If you design your own artwork save the time it takes to bring it up to print ready state simply by keeping these following important points in mind.

Proper Resolution

Source: Wikipedia

Irrespective of the Graphic Design tool you use, be sure that the standard Dots per Inch of 72 is not sufficient for printing, graphics at that many dots per inch are good for a pixel driven display like an LCD screen, but for printing on paper, much larger and denser images are needed. So before you start working on your artwork, be sure that the DPI is set to 300.

Bleed, Trim and Safety Lines

Print Size and some extra space all across the edges is important,. Create a graphic that is slightly larger than the intended output, in case of printed paper cups, the template to layout your artwork on is not a flat or square or a rectangular design area like shown here, but the bleeds are still very important there, it ensures that while forming the cup  no important part of your design is lost inside a fold or gets cut off.

Source: Adobe

Bleed: When your artwork is printed, it is printed on paper and then trimmed to fit the specific size, so if you need a business card of size 2 x 3.5″ and you design the exact size, at the printers tool, when they cut your stack of cards to size after printing them, your artwork might fall a millimeter short of filling the full size, thus leaving ugly white borders around the artwork.

Thus the practice is to plan a design size that is 1/8″ extra at all edges. Which means for the above business card, your document should be 2.25 x 3.75″ when you are designing the piece. This leaves some space for the printer to work with, without destroying your work.

Trim Lines: To keep yourself conscious about the bleed area, draw the trim-lines as reference in a layer. You’ll know this is where the document will be cut, so you won’t put important objects beyond this line.

Safety Lines: Additional 1/8″, this ensures that if its a book, a thick book, even then content doesn’t get hidden into the folds of the binding.

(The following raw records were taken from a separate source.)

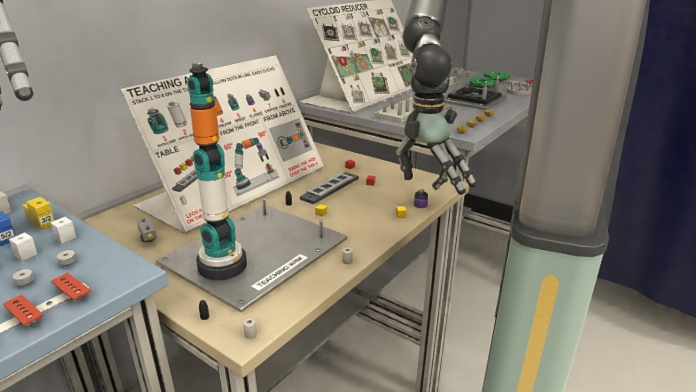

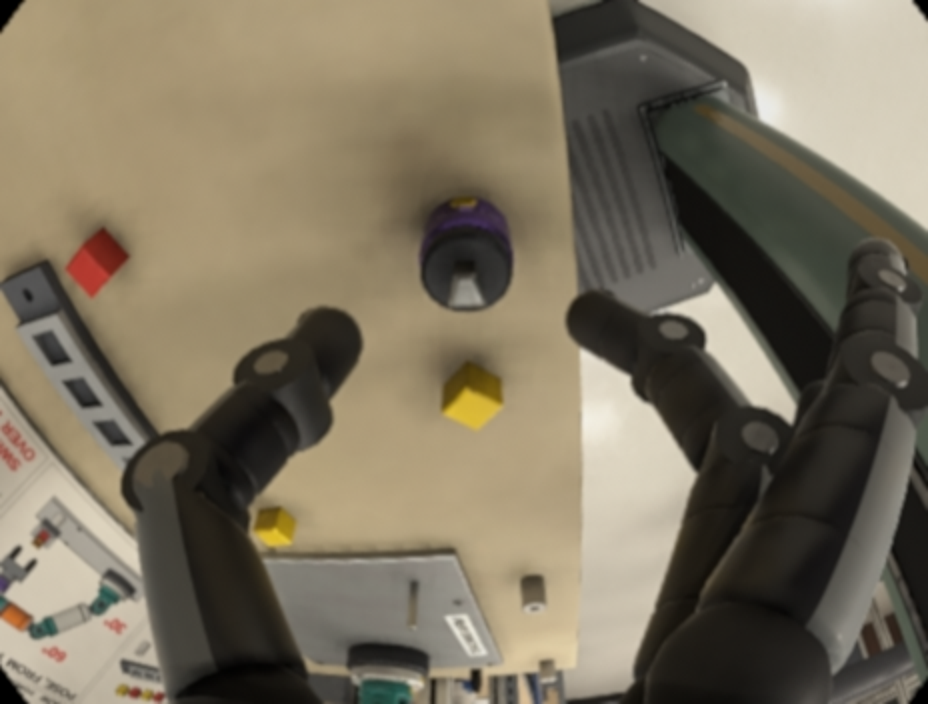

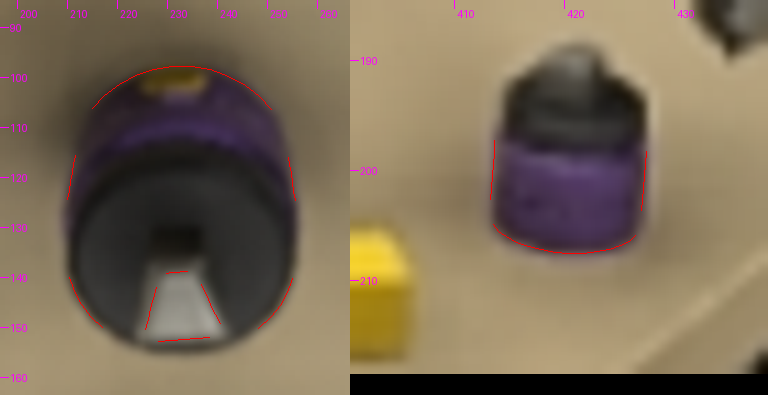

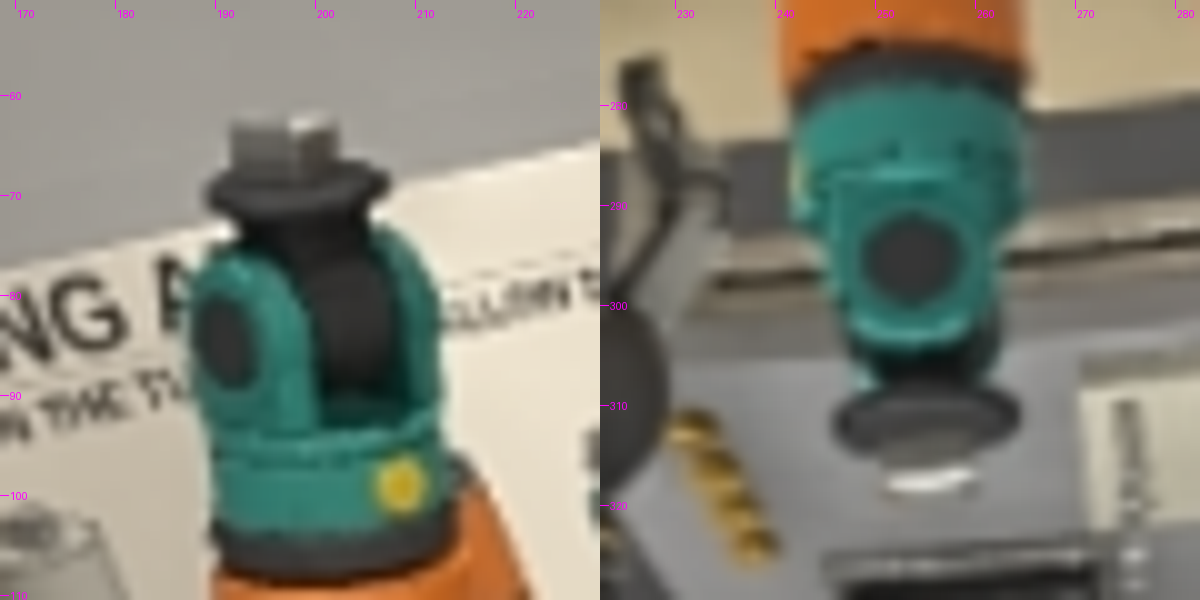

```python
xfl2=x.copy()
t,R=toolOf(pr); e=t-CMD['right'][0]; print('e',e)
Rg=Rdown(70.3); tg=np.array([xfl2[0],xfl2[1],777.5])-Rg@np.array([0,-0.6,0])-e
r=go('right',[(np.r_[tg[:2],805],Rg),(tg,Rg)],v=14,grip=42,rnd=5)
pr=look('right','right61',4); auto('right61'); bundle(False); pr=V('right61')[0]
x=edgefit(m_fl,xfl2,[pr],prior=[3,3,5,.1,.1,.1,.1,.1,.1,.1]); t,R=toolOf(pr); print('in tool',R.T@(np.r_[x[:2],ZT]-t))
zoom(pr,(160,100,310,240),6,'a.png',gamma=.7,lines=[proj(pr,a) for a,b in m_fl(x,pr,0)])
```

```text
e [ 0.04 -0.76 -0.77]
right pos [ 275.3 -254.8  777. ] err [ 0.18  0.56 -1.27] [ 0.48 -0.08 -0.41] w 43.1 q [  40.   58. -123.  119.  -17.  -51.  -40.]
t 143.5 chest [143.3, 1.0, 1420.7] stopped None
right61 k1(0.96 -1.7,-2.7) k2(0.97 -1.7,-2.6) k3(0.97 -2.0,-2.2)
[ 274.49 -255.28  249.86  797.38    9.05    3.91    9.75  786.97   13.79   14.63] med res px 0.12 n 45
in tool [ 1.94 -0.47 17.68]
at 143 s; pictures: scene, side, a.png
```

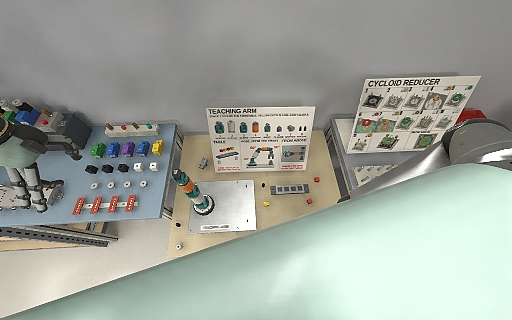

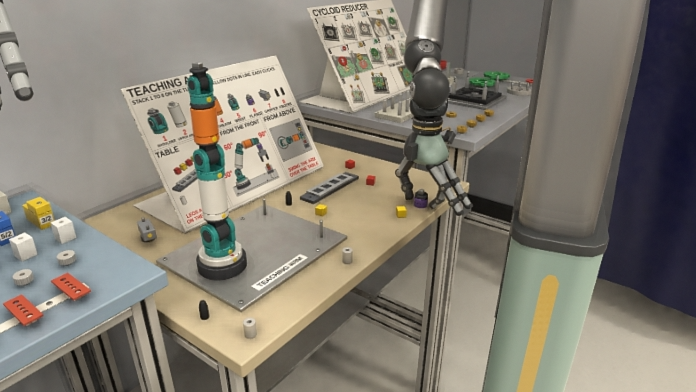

RGB, CMYK, 100K Black & Rich Black

Source: Wikipedia

CMYK: This is for those who mostly design for the web, and are comfortable in using RGB color schemes for all the vibrant designs you have been creating. Printers do not use Red,Green and Blue inks, they instead use Cyan, Magenta, Yellow and Black inks, and to be true, these colors do not always translate well from RGB. So do not forget to use a CMYK color pallete.
Special mention should be given to the color Black, if the black ink that the printers use, is used to print a large black area, for examplea black background, it looks gray, so for large areas use Rich Black, with the same proprtions of the colors are shown.

For texts below 36pt, borders and lines use the 100k Black, that is, as you can obviously see, only the black ink. For small texts and lines, using only the black ink is safer too.